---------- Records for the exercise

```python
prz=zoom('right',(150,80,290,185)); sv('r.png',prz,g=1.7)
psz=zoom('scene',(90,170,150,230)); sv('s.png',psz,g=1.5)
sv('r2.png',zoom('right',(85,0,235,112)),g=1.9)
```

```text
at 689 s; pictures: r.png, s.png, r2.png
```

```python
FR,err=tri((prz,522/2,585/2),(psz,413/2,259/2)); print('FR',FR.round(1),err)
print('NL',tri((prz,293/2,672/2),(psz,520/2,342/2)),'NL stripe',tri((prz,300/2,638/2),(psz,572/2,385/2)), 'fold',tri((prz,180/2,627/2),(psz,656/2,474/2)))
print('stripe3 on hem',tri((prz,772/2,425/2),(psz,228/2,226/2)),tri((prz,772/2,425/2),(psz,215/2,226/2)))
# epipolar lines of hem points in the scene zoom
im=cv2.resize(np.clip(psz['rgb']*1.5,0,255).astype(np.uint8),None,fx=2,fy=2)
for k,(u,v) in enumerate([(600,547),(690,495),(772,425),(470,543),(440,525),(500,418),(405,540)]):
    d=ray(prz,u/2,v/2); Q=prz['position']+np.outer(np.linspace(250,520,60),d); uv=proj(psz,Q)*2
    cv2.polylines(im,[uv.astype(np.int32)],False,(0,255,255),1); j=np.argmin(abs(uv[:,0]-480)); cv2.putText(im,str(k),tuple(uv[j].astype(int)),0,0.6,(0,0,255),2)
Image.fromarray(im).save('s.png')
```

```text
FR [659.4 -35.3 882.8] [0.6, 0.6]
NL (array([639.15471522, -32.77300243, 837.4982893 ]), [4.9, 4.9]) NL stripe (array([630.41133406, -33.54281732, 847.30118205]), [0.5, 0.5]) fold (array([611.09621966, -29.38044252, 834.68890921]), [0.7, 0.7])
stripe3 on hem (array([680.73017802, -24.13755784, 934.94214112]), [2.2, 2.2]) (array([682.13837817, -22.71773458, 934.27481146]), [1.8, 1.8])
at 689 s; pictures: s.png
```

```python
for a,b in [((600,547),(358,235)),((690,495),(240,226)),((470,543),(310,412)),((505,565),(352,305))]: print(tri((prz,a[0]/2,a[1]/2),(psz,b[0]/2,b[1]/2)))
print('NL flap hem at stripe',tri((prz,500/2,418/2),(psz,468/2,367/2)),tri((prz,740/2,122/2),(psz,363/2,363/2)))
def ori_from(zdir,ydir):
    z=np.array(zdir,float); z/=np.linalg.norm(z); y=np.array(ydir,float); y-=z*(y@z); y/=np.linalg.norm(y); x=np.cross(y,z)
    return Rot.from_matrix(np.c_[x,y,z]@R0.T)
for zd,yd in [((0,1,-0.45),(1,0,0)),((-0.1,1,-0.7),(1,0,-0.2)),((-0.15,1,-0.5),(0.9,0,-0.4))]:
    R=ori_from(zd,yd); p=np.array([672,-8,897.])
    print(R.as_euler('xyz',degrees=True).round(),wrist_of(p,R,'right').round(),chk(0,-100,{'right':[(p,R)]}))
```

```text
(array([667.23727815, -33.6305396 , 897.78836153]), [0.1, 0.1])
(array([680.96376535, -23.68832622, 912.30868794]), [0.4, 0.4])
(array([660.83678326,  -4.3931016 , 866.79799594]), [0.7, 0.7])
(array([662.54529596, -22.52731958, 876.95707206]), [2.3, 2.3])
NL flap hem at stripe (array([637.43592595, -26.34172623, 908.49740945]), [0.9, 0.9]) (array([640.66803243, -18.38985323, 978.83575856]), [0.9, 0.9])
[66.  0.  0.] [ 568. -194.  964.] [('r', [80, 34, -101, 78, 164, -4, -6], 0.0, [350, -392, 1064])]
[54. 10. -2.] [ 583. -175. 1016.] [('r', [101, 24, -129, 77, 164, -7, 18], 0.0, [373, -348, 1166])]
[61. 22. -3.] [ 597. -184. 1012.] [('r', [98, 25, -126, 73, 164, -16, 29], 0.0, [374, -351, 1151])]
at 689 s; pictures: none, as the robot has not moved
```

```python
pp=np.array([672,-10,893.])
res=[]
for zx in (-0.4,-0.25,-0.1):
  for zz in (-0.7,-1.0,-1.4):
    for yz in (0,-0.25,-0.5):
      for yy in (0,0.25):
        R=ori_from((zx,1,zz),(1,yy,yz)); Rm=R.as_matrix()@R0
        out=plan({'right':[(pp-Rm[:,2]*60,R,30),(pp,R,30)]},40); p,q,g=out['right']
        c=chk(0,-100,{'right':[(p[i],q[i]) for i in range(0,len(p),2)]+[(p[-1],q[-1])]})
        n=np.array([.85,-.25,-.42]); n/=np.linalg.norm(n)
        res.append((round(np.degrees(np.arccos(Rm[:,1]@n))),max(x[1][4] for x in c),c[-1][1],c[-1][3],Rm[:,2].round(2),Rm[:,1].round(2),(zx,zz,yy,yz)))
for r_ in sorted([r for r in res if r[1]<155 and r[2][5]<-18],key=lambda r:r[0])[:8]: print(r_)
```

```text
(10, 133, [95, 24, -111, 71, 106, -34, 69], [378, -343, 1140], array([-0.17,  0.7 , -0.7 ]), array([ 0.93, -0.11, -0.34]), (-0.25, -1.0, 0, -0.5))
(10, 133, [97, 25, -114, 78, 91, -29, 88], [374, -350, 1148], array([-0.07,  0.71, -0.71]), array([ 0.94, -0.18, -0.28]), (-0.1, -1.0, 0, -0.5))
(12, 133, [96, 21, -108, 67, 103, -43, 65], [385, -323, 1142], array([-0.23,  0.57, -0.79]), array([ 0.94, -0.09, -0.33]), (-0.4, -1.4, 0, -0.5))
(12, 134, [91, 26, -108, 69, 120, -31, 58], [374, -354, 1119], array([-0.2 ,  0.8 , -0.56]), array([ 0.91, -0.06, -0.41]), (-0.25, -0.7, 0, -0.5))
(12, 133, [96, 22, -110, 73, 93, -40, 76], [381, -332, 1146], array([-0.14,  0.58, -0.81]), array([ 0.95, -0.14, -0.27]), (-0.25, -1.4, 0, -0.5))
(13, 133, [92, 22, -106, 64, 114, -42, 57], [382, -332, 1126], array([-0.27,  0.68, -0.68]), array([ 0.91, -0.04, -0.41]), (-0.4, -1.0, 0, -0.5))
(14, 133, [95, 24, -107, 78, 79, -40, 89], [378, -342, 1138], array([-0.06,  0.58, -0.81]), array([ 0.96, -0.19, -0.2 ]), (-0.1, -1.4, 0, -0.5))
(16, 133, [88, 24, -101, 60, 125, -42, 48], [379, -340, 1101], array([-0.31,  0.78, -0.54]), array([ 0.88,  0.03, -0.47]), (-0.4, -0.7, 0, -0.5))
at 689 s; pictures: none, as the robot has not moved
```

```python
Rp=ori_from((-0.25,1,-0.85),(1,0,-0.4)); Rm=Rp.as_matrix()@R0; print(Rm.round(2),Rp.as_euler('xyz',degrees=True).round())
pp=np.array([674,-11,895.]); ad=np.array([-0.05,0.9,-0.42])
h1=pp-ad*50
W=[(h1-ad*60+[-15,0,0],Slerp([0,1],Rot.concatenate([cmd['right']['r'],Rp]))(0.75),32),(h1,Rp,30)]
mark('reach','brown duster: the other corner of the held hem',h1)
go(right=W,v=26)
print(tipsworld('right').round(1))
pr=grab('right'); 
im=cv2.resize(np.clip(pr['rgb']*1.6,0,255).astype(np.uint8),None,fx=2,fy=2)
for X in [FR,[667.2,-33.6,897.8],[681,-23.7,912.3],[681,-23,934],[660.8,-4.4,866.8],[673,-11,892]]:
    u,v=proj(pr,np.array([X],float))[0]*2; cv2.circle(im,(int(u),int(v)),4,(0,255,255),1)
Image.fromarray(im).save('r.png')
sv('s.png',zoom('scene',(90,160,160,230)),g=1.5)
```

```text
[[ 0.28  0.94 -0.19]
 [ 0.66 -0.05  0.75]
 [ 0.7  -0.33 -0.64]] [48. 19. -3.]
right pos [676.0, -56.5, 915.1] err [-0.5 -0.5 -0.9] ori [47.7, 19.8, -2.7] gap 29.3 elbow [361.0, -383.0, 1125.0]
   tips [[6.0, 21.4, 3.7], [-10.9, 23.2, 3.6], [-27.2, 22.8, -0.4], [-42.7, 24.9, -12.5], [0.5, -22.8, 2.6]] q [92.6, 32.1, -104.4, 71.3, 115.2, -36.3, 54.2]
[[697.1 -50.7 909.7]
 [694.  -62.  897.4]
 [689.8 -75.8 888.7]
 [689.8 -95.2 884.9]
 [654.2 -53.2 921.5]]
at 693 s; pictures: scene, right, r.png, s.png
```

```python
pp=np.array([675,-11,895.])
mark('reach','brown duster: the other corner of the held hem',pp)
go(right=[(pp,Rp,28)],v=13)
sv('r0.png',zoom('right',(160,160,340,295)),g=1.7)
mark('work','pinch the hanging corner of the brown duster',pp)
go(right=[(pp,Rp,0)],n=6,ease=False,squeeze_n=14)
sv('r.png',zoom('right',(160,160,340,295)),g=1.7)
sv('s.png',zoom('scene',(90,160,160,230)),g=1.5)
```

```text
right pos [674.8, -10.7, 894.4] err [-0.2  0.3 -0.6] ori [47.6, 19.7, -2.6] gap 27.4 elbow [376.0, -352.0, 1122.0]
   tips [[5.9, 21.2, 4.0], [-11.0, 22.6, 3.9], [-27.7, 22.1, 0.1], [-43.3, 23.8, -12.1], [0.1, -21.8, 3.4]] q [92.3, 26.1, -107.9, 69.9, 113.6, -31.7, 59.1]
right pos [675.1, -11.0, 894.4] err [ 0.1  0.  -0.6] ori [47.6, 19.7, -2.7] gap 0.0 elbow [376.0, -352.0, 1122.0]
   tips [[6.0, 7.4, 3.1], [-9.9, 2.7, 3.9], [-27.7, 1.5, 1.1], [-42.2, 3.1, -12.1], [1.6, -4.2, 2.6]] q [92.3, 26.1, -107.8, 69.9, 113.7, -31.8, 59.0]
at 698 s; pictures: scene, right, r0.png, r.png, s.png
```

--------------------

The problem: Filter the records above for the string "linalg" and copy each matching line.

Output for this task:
    z=np.array(zdir,float); z/=np.linalg.norm(z); y=np.array(ydir,float); y-=z*(y@z); y/=np.linalg.norm(y); x=np.cross(y,z)
        n=np.array([.85,-.25,-.42]); n/=np.linalg.norm(n)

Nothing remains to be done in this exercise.